August 30, 2012: Oh! So THIS is what all the fuss is about?!

We absorb, we learn in so many ways.

At a recent Meeting for Theism with Attention to Jesus (at Friends Meeting at Cambridge), our attention centered on the Loaves and Fishes passage. Skillfully led by Chris Jorgenson*, we interacted with chapter and verse in a variety of modalities. We listened. We read. We meditated. We spoke. (We might have written but didn’t have time.) And we stood to offer a gesture illustrating a favorite verse; in other words, we embodied.
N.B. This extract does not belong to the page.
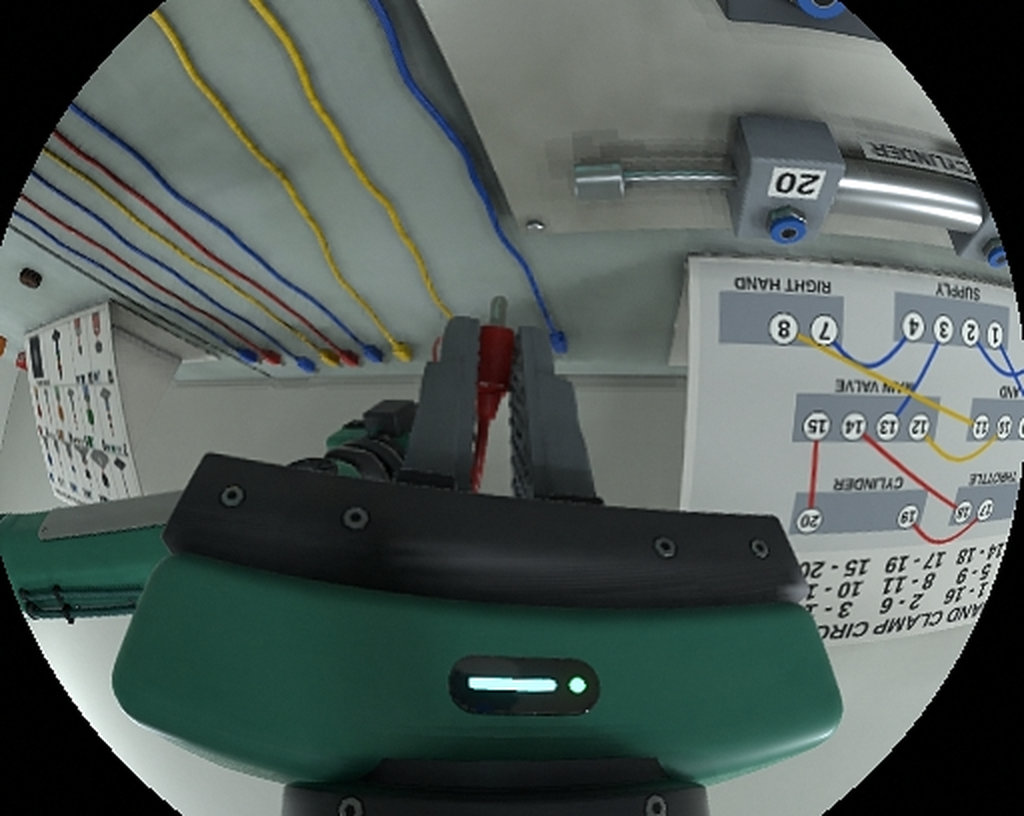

Embodiment. Have been thinking about that. So wanted to post this:

I was raised a Unitarian-Universalist—which means that in Sunday School and in sermons, Jesus always seemed to get lumped together with Ghandi and Martin Luther King, Jr. and other “great prophets.” The Bible, I recall being taught, was a crudely translated, politicized text and not to be trusted. Depictions of Jesus in art and movies or plays seemed to depict either a pretty/ pretty simpy guy or gruesome and bloody.

So although I now embrace Jesus’s teachings—thank you, Meeting Jesus Again for the First TimeI’ve spent years not getting Jesus!

Until I met Ralph Greene.

The occasion? He was the leader at a NEYM workshop entitled “Civil/Revolutionary Strife and Radical Witness.” More and more pulled to radical witness but not knowing a thing about Ralph Greene, I signed up.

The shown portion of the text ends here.